What is Mushroom Liquid Culture?
Buy Mushroom Liquid Culture. Liquid Culture is a sterile mixture of water and one of a few specific sugars. (we will tell you how to make liquid culture below). The purpose of this nutritious mixture is to develop mycelium growth, once it has been inoculated with mushroom spores.
Buy Mushroom Liquid Culture
You could think of liquid culture as mycelium floating in a nutrient broth. Liquid culture makes inoculating substrates easier. Once the mycelium has established itself in the nutritious, sugary broth, the mycelium-rich mixture can be inoculated onto a substrate of your choice or stored as a living mushroom culture.
What are the advantages of using Mushroom Liquid Culture?
- The risk of contamination is lower
- According to Liquid Culture Shroomery, using liquid culture reduces incubation time
- Limitless mycelium growth – once mycelium starts developing, it doesn’t stop
What are the disadvantages of using Mushroom Liquid Culture?
- A sterile working environment is essential
- Better suited for advanced mushroom cultivation
- You can’t see contamination in liquid culture. You will only know your mixture is contaminated when you use it.
What you will need:
- Grain spawn jar, also known as an airport jar
- Pressure cooker
- 10ml syringes
- Needles (Note: the bigger the number, the smaller the needle. We recommend 18 gauge)
- One of the following sugars, to mix with water: organic honey, corn syrup, corn sugar, light malt extract, dextrose (glucose).
Sucrose (household sugar) should not be used. For this guide, we chose honey.
What is the best sugar to water ratio?
A ratio of 4% is best.
This equates to 4cc, 4ml, or 1 teaspoon of honey per 100ml of water.
A 3% to 5% ratio is fine, but be aware, too much sugar (10% and more) is harmful to mycelium.

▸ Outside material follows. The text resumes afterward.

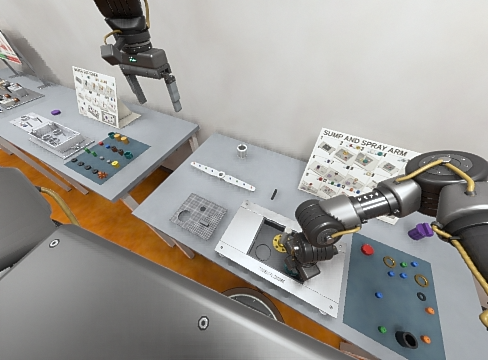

A step-by-step guide to making your own mushroom liquid culture:
- Carefully measure and mix the sugar you choose with water in the jar. Warm water will help the sugar dissolve quickly, but it is optional.
- Put the lid on the jar.
- Cover the top of the jar with aluminum foil and put it in a pressure cooker.
- Cook at 15 psi for no longer than 15-20 minutes. Over-cooking the sugar will lead to caramelization, which will result in poor to no mycelium growth.

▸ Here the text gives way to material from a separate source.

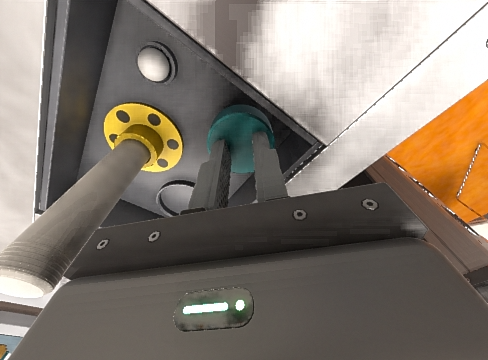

- Allow the pressure cooker to cool off naturally before removing the jar. Be careful. The jar will be very hot.
- Allow the jar and contents to reach room temperature.
- Add some mother culture to your liquid culture. (more on where you can buy your mother culture below).
If you are not using an airport jar, don’t remove the lid until you are ready to inoculate your substrate and replace the lid as soon as you are done. This will prevent airborne contaminants from entering the jar and ruining your mycelium.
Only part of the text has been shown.